今日は東京で船井総研の企業法務研究会に参加してきました。
この研究会は全国から企業法務を志す弁護士が集まり、情報共有を図るとともに船井総研のこれまでの各業界に対するマーケティングの知識をコラボレーションした会合で、他の地方の有力事務所の動向などがわかり参考になっています。

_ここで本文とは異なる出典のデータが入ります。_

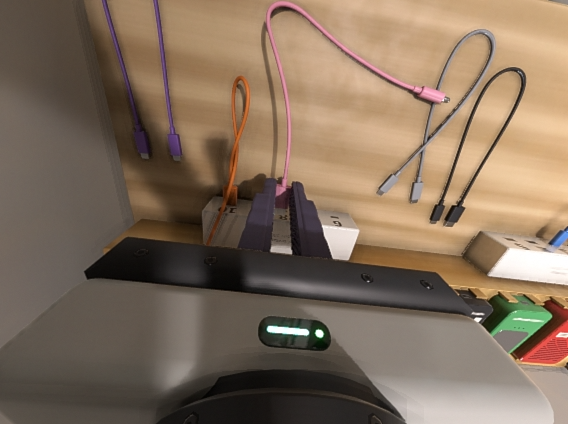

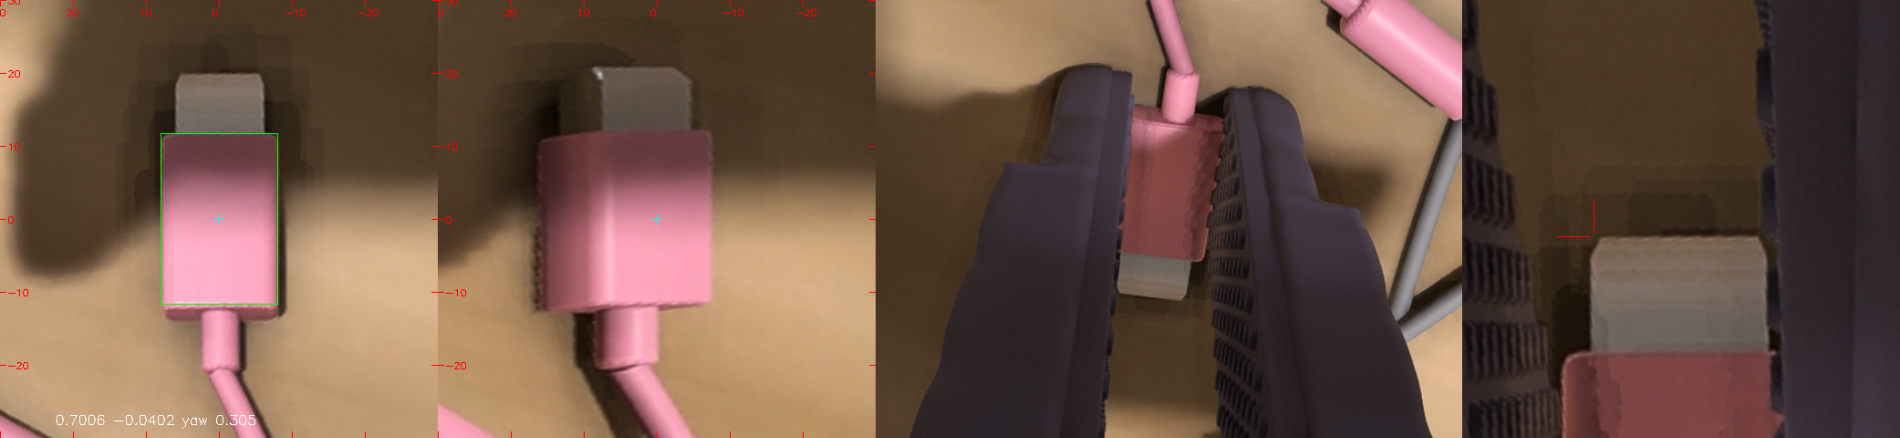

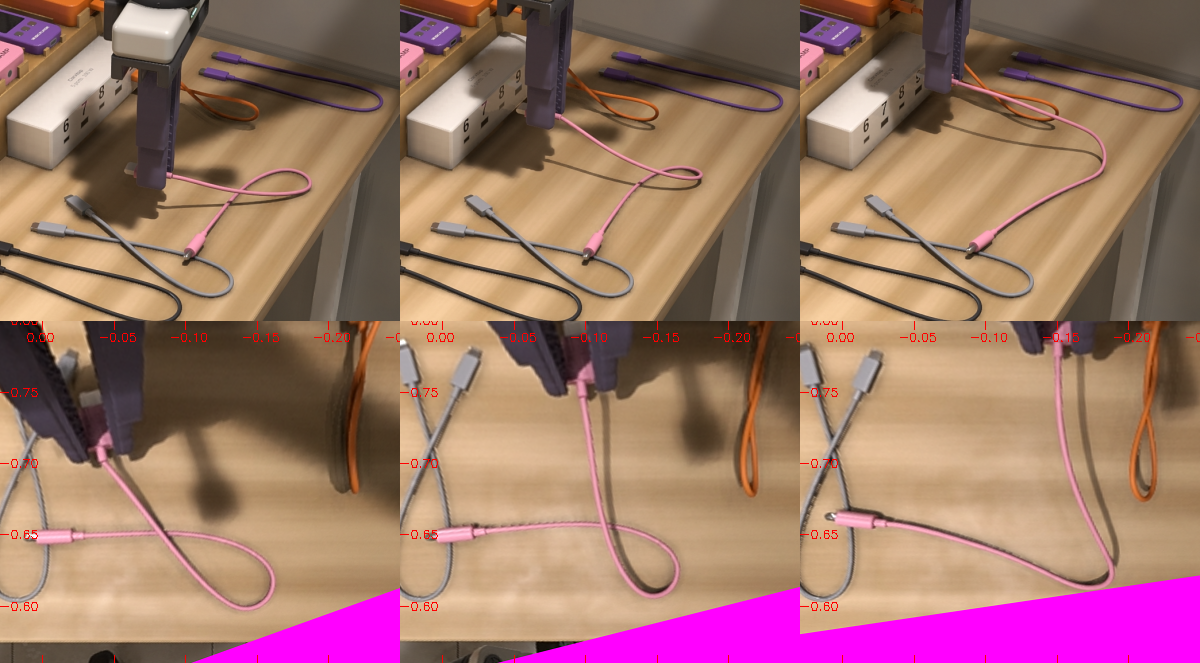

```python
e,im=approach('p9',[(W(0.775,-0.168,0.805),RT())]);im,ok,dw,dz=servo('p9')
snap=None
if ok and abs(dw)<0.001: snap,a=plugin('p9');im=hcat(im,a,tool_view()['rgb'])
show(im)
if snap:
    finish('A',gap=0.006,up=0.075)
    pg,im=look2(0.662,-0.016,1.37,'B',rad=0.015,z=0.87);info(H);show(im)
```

そのような会合ですので、話が弁護士報酬の金額いかんという話に及んだりもします。
そこで少し思ったのが弁護士の「原価」というもの。
この原価については会計上等では一定の考え方があるのでしょうが、通常の意味で考えると弁護士の原価なるものはゼロであるということになるのでしょう。
しかし、これはあまりにも不当なように思われます。
例えば弁護士と大卒のサラリーマンを比べた場合、どうでしょうか。
弁護士になる場合、基本的にロースクールに通学する必要があり、国公立で2年コースであっても授業料だけで150万円くらいはかかります。
その上、最近では減ってきているのかもしれませんが、予備校に通えば100万円くらいは平気でかかってしまいます。
その上、今期までの司法修習生は国からの貸与金によって生活することとなっており、その間、兼業禁止規定によりアルバイトすらできない生活を1年間強要されています。
この間、通常のサラリーマンであれば収入を得られていたのが無収入になるということです。
以上のようなことに加え、一番大きいのは気力も体力も充実している20代前半のリソースを勉強に集中投下しなければならないという代償を払っていることです。
勉強期間は人によるでしょうが、司法試験に合格するまで5年から7年くらいは勉強に投入するのが平均ではないでしょうか。
その間、時間が取られるのはもちろん、勉強以外に対する気力を奪われ、将来への不安を抱え続ける時期を過ごしていたことになります。
さらにそこまでやったら全員が試験に受かるというものではなく、途中で挫折したり、3回不合格になって司法試験を断念せざるを得ない人も出てきます。
このようなことを考えると非常に多きいコストを払い、リスクを背負って弁護士になったことがお分かりいただけるのではないでしょうか。
「弁護士は何も原価がかかっていないのに、報酬が高すぎる。」という向きも聞かれますが、それは大きな誤解であると考えています。
最近は弁護士の過当競争が取りざたされ、弁護士の能力不足や不祥事なども目立つような状況になりつつありますが、弁護士は少なくともコストとリスクに見合っただけの自意識を持ってもよいのではないでしょうか。
ピカソの有名な逸話で、ピカソがある女性から絵を描くことを求められた話があります。
女性がピカソに絵を描くことを求めたところ、ピカソは30秒で絵を描きました。
ピカソは女性に絵を渡すとき「100万ドルになります。」といいました。
女性は「たった30秒で100万ドルは高すぎませんか。」と言ったところ、ピカソは笑ってこう答えました。
「この絵は30秒で描いたのではないのです。30年と30秒かかっているのです。」と。